B of A, Allstate Settle $700M Mortgage Securities Suit

Bank of America Corp.'s Countrywide unit and insurer Allstate Corp. settled a 2010 lawsuit over $700 million in devalued mortgage-backed securities. Terms of the accord weren’t revealed.

Lawyers for the companies asked U.S. District Judge Mariana Pfaelzer in Los Angeles today to dismiss the case. Two years ago, she ruled that Allstate couldn't hold Bank of America liable as the parent company of the mortgage lender it acquired in 2008.

Bank of America is resolving a series of lawsuits against Countrywide, the largest U.S. home-lender in the run-up to the housing market collapse and 2008 financial crisis. The unit was accused of extending mortgages to unqualified borrowers and misleading investors as to the health of securities they backed.

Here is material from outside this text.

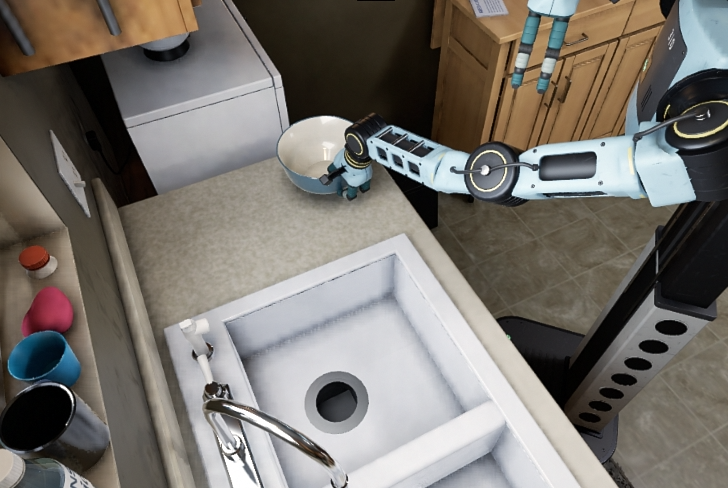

Bank of America last month agreed to a $9.5 billion settlement with the Federal Housing Finance Agency, the conservator of Fannie Mae and Freddie Mac, which had bought $26.6 billion in mortgage-backed securities that Countrywide sold between 2005 and 2008.

B of A's Countrywide unit last year settled a class-action, or group, lawsuit by investors who said the lender duped them into buying $500 million worth of the securities. In a separate $8.5 billion settlement, the Charlotte-based bank resolved investor claims it failed to buy back delinquent mortgages packaged in the securities.

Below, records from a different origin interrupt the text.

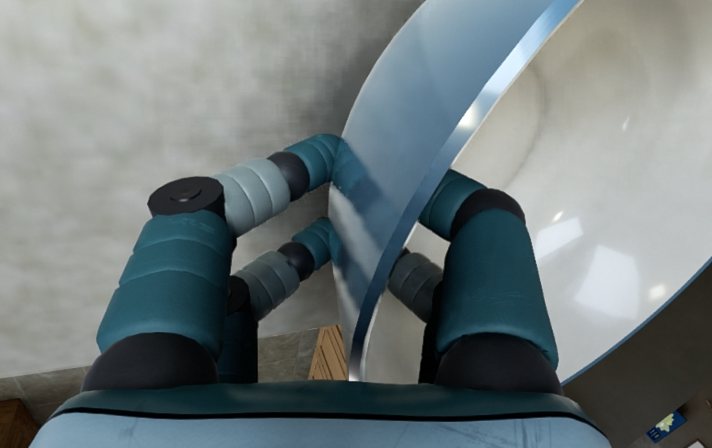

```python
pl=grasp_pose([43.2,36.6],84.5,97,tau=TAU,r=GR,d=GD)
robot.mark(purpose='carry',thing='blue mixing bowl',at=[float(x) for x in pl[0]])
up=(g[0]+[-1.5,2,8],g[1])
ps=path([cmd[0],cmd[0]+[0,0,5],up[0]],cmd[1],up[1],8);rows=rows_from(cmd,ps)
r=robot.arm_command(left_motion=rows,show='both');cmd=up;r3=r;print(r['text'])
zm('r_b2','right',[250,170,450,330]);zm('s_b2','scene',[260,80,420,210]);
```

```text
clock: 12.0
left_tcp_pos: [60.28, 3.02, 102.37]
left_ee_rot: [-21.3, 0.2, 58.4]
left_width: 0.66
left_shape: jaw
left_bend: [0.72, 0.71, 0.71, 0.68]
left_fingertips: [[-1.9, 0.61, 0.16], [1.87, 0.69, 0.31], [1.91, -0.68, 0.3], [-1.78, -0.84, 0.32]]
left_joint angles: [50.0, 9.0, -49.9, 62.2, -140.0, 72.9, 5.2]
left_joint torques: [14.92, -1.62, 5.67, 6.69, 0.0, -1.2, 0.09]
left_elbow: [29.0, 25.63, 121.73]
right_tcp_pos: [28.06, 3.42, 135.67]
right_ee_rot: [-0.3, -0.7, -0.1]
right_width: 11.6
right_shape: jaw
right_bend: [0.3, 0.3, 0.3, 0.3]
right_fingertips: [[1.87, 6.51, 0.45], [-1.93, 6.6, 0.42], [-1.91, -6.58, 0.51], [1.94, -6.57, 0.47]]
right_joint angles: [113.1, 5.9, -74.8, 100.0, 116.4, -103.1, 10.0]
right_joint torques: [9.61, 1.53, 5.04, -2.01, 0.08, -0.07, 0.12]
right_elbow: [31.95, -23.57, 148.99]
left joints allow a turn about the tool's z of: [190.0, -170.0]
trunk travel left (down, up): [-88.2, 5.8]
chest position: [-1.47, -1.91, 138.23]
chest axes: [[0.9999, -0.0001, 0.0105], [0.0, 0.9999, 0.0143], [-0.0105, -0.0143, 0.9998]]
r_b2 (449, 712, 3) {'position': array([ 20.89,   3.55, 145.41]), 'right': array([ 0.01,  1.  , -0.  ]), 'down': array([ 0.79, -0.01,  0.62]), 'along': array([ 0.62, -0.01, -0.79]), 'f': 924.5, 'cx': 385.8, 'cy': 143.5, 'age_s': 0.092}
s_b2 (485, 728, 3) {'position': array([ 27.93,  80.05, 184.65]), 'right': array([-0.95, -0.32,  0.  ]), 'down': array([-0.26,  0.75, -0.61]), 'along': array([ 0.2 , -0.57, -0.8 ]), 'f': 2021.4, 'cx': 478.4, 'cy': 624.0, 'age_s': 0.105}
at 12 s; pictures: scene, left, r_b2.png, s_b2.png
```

Marc Raybin, a spokesman for Northbrook, Ill.-based Allstate, declined to comment on the terms of the accord.

"The parties have resolved the litigation on mutually agreeable terms," Raybin said in an emailed statement.

Lawrence Grayson, a spokesman for Bank of America, declined to comment on the Allstate settlement.

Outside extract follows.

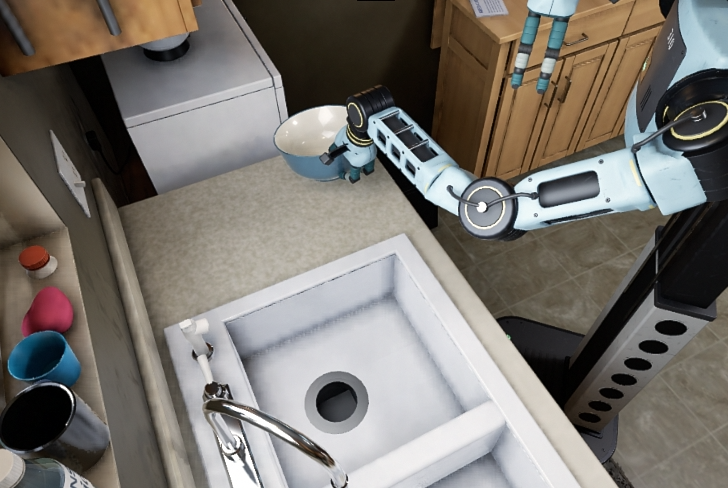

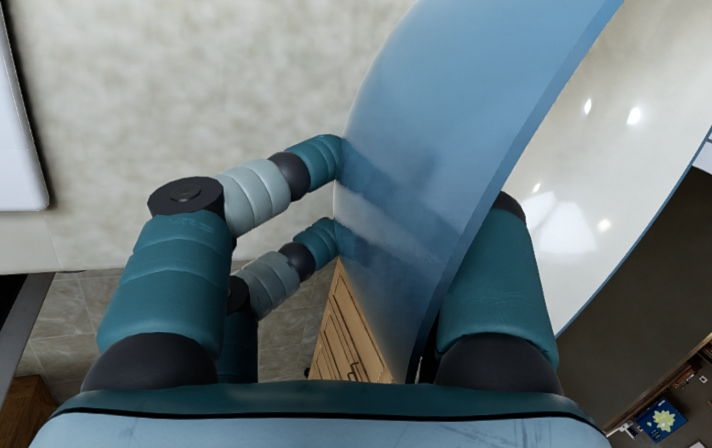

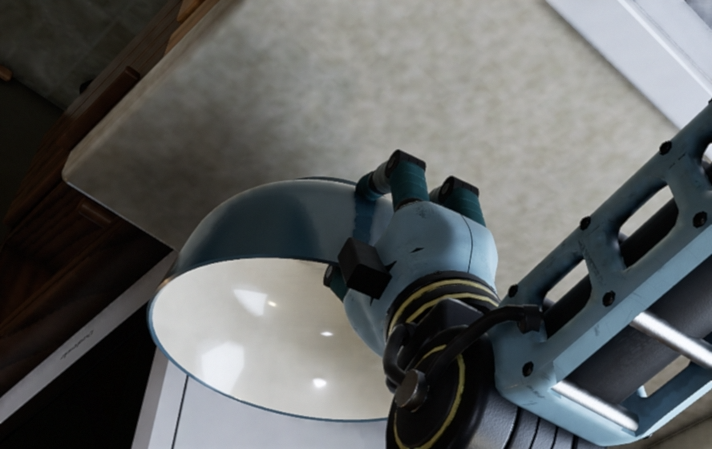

Bank of America rose 6 cents to $16.44 in New York, Allstate rose 14 cents to $55.89.

Allstate sued Bank of America and Countrywide in federal court in New York in December 2010, after Pfaelzer had trimmed the main class-action case against Countrywide to a narrow group of securities that had been part of the very first investor lawsuits over the downgraded securities and that didn't include Allstate’s investments.

A federal judge in New York in June 2011 sent the litigation to Los Angeles, where Pfaelzer has been handling consolidated Countrywide securities cases since 2007. In 2011, Pfaelzer dismissed Allstate's federal securities claims, saying they had been filed too late.

The judge had allowed Allstate to pursue state-law claims that allege Countrywide committed fraud by not telling investors mortgages packaged in the securities didn't meet the home lender's underwriting standards.

Countrywide, based in Calabasas, Calif., was the biggest U.S. residential lender, originating or purchasing about $1.4 trillion in mortgages from 2005 to 2007. The bulk of them were sold to investors as mortgage-backed securities.